OCI-compatible runtimes
CRI-O supports any OCI-compatible runtime, including runc and Clear Containers, which are tested using a library of OCI runtime tools that generate OCI configurations for these runtimes.
Storage
The containers/storage library is used for managing layers and creating root filesystems for the containers in a pod. OverlayFS, device mapper, aufs, and Btrfs are implemented, with Overlay as the default driver. Support for network-based filesystem images (e.g., NFS, Gluster, Cefs) is on the way.
Image
The containers/image library is used for pulling images from registries. It supports Docker version 2 schema 1 and schema 2. It also passes all Docker and Kubernetes tests.
Networking
The Container Network Interface (CNI) sets up networking for the pods. Various CNI plugins, such as Flannel, Weave, and OpenShift-SDN, have been tested with CRI-O and are working as expected.
Monitoring
CRI-O's conmon utility is used to monitor the containers, handle logging from the container process, serve attached clients, and detect out of memory (OOM) situations.
Security
Container security separation policies are provided by a series of tools including SELinux, Linux capabilities, seccomp, and other security separation policies described in the OCI specification.
Pod architecture
CRI-O offers the following setup:
The architectural components are broken down as follows:
- Pods live in a cgroups slice; they hold shared IPC, net, and PID namespaces.
- The root filesystem for a container is generated by the containers/storage library when CRI CreateContainer/RunPodSandbox APIs are called.
- Each container has a monitoring process (conmon) that receives the master pseudo-terminal (pty), copies data between master/slave pty pairs, handles logging for the container, and records the exit code for the container process.
- The CRI Image API is implemented using the containers/image library.
- Networking for the pod is setup through CNI, so any CNI plugin can be used with CRI-O.
Status
CRI-O version 1.0.0 and 1.8.0 have been released; 1.0.0 works with Kubernetes 1.7.x. The releases after 1.0 are version matched with major Kubernetes versions, so it is easy to tell that CRI-O 1.8.x supports Kubernetes 1.8.x, 1.9.x will support Kubernetes 1.9.x, and so on.
Try it yourself
- Minikube supports CRI-O.
- It is easy to set up a Kubernetes local cluster using instructions in the CRI-O README.

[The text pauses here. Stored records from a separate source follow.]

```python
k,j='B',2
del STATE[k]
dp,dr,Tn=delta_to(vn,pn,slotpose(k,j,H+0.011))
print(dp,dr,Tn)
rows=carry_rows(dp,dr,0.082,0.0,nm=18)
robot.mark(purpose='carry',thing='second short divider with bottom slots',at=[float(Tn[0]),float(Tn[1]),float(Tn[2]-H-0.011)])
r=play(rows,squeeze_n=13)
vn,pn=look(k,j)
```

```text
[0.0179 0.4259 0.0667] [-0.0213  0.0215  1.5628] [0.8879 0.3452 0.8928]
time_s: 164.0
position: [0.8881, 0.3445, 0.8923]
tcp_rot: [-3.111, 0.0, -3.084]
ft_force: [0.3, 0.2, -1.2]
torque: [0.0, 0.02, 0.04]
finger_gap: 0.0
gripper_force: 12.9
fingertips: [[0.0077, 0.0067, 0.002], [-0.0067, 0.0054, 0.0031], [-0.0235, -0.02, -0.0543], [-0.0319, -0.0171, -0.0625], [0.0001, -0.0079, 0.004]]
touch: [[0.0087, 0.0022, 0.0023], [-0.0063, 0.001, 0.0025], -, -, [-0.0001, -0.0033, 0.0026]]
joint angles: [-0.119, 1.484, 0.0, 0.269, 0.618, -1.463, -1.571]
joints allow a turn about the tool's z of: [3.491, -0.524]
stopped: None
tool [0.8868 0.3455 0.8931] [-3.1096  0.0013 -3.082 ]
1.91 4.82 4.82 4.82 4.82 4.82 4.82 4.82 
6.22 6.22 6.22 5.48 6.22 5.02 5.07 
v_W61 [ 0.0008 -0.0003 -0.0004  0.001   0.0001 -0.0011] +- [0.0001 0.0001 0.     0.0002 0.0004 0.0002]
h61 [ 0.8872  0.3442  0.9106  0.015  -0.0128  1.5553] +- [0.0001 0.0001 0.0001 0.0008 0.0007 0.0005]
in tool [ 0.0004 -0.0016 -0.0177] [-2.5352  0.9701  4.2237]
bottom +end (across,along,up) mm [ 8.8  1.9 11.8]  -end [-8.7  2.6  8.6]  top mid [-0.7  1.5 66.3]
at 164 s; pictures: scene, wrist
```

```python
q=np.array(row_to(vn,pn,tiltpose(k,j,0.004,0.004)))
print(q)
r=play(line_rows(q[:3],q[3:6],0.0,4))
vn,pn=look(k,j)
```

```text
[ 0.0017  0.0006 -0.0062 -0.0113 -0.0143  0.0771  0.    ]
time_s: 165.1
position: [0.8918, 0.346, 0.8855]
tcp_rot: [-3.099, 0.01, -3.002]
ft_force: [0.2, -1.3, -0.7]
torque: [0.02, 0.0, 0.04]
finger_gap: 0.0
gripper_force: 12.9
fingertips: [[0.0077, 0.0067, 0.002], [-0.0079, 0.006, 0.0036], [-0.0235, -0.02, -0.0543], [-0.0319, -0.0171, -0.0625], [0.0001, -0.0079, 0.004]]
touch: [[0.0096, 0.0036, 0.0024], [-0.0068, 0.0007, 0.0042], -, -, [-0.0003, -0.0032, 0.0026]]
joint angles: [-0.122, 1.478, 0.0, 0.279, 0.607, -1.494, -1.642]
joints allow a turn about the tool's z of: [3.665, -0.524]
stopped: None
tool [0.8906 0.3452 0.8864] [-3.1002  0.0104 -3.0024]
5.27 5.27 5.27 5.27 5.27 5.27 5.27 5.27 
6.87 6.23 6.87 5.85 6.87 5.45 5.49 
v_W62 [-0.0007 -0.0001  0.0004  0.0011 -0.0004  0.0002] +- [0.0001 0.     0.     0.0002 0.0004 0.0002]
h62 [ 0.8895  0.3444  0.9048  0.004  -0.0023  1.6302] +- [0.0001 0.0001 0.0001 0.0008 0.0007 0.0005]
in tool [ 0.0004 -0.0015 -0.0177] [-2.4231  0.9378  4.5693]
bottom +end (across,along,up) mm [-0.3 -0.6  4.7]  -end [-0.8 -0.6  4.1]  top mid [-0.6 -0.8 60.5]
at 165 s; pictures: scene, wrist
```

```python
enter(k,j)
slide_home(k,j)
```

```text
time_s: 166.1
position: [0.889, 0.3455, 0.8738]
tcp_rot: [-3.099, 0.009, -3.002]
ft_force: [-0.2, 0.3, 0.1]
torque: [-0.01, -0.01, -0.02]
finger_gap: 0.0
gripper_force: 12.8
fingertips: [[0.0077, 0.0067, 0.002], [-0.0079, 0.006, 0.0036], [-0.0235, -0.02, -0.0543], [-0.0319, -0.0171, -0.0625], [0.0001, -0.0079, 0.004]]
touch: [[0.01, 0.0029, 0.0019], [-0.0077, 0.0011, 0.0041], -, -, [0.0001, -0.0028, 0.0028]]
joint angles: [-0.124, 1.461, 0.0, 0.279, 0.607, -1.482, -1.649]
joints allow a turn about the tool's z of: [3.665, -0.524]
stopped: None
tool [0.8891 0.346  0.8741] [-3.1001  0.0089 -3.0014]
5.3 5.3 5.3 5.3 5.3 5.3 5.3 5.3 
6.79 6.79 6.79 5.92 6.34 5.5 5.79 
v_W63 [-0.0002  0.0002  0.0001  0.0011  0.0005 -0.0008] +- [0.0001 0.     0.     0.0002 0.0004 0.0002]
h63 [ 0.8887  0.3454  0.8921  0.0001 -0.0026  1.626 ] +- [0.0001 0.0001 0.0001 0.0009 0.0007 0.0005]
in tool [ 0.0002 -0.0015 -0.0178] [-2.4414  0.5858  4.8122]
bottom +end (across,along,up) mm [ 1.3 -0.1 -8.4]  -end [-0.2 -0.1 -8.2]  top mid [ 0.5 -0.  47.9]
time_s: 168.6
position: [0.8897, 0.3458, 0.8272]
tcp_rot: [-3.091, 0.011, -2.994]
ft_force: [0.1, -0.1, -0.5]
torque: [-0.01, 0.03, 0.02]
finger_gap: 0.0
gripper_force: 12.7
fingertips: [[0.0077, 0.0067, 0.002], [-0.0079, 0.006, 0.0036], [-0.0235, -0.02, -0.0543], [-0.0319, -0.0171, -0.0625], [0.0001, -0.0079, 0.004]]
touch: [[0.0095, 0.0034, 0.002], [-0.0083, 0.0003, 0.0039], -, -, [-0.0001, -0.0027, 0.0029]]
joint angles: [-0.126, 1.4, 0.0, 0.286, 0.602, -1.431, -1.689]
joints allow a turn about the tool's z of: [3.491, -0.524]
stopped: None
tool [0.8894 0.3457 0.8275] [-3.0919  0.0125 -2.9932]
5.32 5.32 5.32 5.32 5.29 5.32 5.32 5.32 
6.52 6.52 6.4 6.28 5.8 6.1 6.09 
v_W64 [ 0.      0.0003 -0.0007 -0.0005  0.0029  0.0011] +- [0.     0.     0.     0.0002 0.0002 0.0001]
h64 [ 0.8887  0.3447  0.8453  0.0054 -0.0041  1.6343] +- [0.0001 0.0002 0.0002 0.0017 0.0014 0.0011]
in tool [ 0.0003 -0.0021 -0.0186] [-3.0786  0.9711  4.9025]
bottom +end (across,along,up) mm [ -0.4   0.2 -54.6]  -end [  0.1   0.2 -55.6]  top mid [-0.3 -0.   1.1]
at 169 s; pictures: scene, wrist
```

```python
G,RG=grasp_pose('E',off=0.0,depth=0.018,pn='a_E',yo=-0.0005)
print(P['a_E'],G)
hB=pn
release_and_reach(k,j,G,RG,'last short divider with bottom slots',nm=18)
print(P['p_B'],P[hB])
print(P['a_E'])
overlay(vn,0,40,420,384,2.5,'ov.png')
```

- CRI-O can be set up using kubeadm; try it using this playbook.
How can you contribute?
CRI-O is developed at GitHub, where there are many ways to contribute to the project.
- Look at the issues and make pull requests to contribute fixes and features.
- Testing and opening issues for any bugs would be very helpful, for example by following the README and testing various Kubernetes features using CRI-O as the runtime.
- Kubernetes' Tutorials is a good starting point to test out various Kubernetes features.
- The project is introducing a command line interface to allow users to play/debug the back end of CRI-O and needs lots of help building it out. Anyone who wants to do some golang programming is welcome to take a stab.
- Help with packaging and documentation is always needed.
Communication happens at #cri-o on IRC (freenode) and on GitHub issues and pull requests. We hope to see you there.